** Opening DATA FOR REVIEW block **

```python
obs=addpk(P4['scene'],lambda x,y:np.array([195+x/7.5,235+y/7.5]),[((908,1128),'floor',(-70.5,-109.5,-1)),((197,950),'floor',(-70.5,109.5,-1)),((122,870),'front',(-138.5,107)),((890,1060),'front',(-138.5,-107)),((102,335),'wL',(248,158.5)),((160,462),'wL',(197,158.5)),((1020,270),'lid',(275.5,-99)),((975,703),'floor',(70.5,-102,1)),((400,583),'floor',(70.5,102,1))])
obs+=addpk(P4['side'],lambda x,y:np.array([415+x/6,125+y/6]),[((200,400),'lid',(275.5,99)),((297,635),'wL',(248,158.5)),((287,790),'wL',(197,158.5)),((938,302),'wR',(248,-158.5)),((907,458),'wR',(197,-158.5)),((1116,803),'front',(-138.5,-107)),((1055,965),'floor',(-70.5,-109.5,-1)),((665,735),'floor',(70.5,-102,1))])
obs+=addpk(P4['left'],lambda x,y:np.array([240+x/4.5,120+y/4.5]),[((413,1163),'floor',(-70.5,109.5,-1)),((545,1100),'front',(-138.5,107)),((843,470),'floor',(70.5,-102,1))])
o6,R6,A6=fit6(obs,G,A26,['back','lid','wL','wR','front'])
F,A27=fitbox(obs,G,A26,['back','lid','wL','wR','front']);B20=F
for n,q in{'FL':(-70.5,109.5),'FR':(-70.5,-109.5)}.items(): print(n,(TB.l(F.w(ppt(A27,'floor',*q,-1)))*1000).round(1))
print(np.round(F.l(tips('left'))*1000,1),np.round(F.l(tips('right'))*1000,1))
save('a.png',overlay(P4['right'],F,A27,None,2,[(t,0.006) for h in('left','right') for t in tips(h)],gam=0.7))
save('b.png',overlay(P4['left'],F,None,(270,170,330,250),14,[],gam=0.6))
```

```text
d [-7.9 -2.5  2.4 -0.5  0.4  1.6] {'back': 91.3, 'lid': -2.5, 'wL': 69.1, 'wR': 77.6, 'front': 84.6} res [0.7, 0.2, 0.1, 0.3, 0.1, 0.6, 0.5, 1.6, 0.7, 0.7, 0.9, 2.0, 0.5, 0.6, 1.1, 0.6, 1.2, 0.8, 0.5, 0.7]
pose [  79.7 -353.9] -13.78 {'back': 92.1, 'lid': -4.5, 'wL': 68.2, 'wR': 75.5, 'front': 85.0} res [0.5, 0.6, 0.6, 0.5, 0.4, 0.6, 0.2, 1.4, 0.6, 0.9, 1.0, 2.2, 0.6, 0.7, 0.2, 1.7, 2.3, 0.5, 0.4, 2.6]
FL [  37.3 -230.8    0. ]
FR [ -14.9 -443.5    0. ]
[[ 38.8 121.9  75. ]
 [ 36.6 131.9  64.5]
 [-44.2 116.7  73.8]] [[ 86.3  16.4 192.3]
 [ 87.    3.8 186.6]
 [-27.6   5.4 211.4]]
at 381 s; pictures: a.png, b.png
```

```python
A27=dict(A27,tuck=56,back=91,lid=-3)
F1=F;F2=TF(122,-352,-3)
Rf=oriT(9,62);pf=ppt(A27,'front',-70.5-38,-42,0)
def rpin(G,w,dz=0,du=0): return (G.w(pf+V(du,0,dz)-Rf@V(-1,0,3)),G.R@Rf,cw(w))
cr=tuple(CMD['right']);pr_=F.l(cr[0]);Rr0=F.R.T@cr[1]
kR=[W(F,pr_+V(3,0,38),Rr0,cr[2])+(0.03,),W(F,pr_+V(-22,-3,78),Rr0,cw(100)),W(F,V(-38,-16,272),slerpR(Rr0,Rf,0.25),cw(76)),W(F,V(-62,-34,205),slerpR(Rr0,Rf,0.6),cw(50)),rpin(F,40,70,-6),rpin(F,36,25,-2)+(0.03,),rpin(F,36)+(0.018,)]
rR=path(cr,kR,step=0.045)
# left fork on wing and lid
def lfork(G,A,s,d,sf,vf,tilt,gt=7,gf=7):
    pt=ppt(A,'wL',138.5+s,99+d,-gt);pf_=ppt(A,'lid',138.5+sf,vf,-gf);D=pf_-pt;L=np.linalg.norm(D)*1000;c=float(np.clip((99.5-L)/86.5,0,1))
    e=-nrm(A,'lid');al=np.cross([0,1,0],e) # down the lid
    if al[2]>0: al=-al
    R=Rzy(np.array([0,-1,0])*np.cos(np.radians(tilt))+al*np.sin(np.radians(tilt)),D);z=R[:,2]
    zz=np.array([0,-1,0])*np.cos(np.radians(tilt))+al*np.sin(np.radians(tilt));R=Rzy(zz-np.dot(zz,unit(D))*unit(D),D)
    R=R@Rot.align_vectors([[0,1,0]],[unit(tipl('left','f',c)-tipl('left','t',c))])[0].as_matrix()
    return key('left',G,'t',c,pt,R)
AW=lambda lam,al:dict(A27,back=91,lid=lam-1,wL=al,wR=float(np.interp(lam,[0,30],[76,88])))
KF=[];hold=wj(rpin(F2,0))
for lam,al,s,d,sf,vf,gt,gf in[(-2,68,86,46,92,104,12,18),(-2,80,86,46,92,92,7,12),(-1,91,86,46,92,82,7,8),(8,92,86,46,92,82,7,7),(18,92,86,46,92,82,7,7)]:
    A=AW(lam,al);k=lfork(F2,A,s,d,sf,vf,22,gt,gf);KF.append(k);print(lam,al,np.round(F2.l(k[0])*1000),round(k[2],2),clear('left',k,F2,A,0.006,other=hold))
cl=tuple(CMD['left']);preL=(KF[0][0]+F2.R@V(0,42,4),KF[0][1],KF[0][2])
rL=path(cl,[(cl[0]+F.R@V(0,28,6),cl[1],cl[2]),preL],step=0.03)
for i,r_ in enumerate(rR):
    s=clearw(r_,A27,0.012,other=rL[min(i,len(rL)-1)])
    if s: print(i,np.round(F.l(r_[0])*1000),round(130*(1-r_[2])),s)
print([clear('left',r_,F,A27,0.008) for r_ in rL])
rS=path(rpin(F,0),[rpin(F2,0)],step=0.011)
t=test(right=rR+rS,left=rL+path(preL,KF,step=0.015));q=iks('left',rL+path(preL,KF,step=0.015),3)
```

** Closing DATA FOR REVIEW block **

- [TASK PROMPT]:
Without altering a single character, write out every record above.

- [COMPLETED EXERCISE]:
```python
obs=addpk(P4['scene'],lambda x,y:np.array([195+x/7.5,235+y/7.5]),[((908,1128),'floor',(-70.5,-109.5,-1)),((197,950),'floor',(-70.5,109.5,-1)),((122,870),'front',(-138.5,107)),((890,1060),'front',(-138.5,-107)),((102,335),'wL',(248,158.5)),((160,462),'wL',(197,158.5)),((1020,270),'lid',(275.5,-99)),((975,703),'floor',(70.5,-102,1)),((400,583),'floor',(70.5,102,1))])
obs+=addpk(P4['side'],lambda x,y:np.array([415+x/6,125+y/6]),[((200,400),'lid',(275.5,99)),((297,635),'wL',(248,158.5)),((287,790),'wL',(197,158.5)),((938,302),'wR',(248,-158.5)),((907,458),'wR',(197,-158.5)),((1116,803),'front',(-138.5,-107)),((1055,965),'floor',(-70.5,-109.5,-1)),((665,735),'floor',(70.5,-102,1))])
obs+=addpk(P4['left'],lambda x,y:np.array([240+x/4.5,120+y/4.5]),[((413,1163),'floor',(-70.5,109.5,-1)),((545,1100),'front',(-138.5,107)),((843,470),'floor',(70.5,-102,1))])
o6,R6,A6=fit6(obs,G,A26,['back','lid','wL','wR','front'])
F,A27=fitbox(obs,G,A26,['back','lid','wL','wR','front']);B20=F
for n,q in{'FL':(-70.5,109.5),'FR':(-70.5,-109.5)}.items(): print(n,(TB.l(F.w(ppt(A27,'floor',*q,-1)))*1000).round(1))
print(np.round(F.l(tips('left'))*1000,1),np.round(F.l(tips('right'))*1000,1))
save('a.png',overlay(P4['right'],F,A27,None,2,[(t,0.006) for h in('left','right') for t in tips(h)],gam=0.7))
save('b.png',overlay(P4['left'],F,None,(270,170,330,250),14,[],gam=0.6))
```

```text
d [-7.9 -2.5  2.4 -0.5  0.4  1.6] {'back': 91.3, 'lid': -2.5, 'wL': 69.1, 'wR': 77.6, 'front': 84.6} res [0.7, 0.2, 0.1, 0.3, 0.1, 0.6, 0.5, 1.6, 0.7, 0.7, 0.9, 2.0, 0.5, 0.6, 1.1, 0.6, 1.2, 0.8, 0.5, 0.7]
pose [  79.7 -353.9] -13.78 {'back': 92.1, 'lid': -4.5, 'wL': 68.2, 'wR': 75.5, 'front': 85.0} res [0.5, 0.6, 0.6, 0.5, 0.4, 0.6, 0.2, 1.4, 0.6, 0.9, 1.0, 2.2, 0.6, 0.7, 0.2, 1.7, 2.3, 0.5, 0.4, 2.6]
FL [  37.3 -230.8    0. ]
FR [ -14.9 -443.5    0. ]
[[ 38.8 121.9  75. ]
 [ 36.6 131.9  64.5]
 [-44.2 116.7  73.8]] [[ 86.3  16.4 192.3]
 [ 87.    3.8 186.6]
 [-27.6   5.4 211.4]]
at 381 s; pictures: a.png, b.png
```

```python
A27=dict(A27,tuck=56,back=91,lid=-3)
F1=F;F2=TF(122,-352,-3)
Rf=oriT(9,62);pf=ppt(A27,'front',-70.5-38,-42,0)
def rpin(G,w,dz=0,du=0): return (G.w(pf+V(du,0,dz)-Rf@V(-1,0,3)),G.R@Rf,cw(w))
cr=tuple(CMD['right']);pr_=F.l(cr[0]);Rr0=F.R.T@cr[1]
kR=[W(F,pr_+V(3,0,38),Rr0,cr[2])+(0.03,),W(F,pr_+V(-22,-3,78),Rr0,cw(100)),W(F,V(-38,-16,272),slerpR(Rr0,Rf,0.25),cw(76)),W(F,V(-62,-34,205),slerpR(Rr0,Rf,0.6),cw(50)),rpin(F,40,70,-6),rpin(F,36,25,-2)+(0.03,),rpin(F,36)+(0.018,)]
rR=path(cr,kR,step=0.045)
# left fork on wing and lid
def lfork(G,A,s,d,sf,vf,tilt,gt=7,gf=7):
    pt=ppt(A,'wL',138.5+s,99+d,-gt);pf_=ppt(A,'lid',138.5+sf,vf,-gf);D=pf_-pt;L=np.linalg.norm(D)*1000;c=float(np.clip((99.5-L)/86.5,0,1))
    e=-nrm(A,'lid');al=np.cross([0,1,0],e) # down the lid
    if al[2]>0: al=-al
    R=Rzy(np.array([0,-1,0])*np.cos(np.radians(tilt))+al*np.sin(np.radians(tilt)),D);z=R[:,2]
    zz=np.array([0,-1,0])*np.cos(np.radians(tilt))+al*np.sin(np.radians(tilt));R=Rzy(zz-np.dot(zz,unit(D))*unit(D),D)
    R=R@Rot.align_vectors([[0,1,0]],[unit(tipl('left','f',c)-tipl('left','t',c))])[0].as_matrix()
    return key('left',G,'t',c,pt,R)
AW=lambda lam,al:dict(A27,back=91,lid=lam-1,wL=al,wR=float(np.interp(lam,[0,30],[76,88])))
KF=[];hold=wj(rpin(F2,0))
for lam,al,s,d,sf,vf,gt,gf in[(-2,68,86,46,92,104,12,18),(-2,80,86,46,92,92,7,12),(-1,91,86,46,92,82,7,8),(8,92,86,46,92,82,7,7),(18,92,86,46,92,82,7,7)]:
    A=AW(lam,al);k=lfork(F2,A,s,d,sf,vf,22,gt,gf);KF.append(k);print(lam,al,np.round(F2.l(k[0])*1000),round(k[2],2),clear('left',k,F2,A,0.006,other=hold))
cl=tuple(CMD['left']);preL=(KF[0][0]+F2.R@V(0,42,4),KF[0][1],KF[0][2])
rL=path(cl,[(cl[0]+F.R@V(0,28,6),cl[1],cl[2]),preL],step=0.03)
for i,r_ in enumerate(rR):
    s=clearw(r_,A27,0.012,other=rL[min(i,len(rL)-1)])
    if s: print(i,np.round(F.l(r_[0])*1000),round(130*(1-r_[2])),s)
print([clear('left',r_,F,A27,0.008) for r_ in rL])
rS=path(rpin(F,0),[rpin(F2,0)],step=0.011)
t=test(right=rR+rS,left=rL+path(preL,KF,step=0.015));q=iks('left',rL+path(preL,KF,step=0.015),3)
```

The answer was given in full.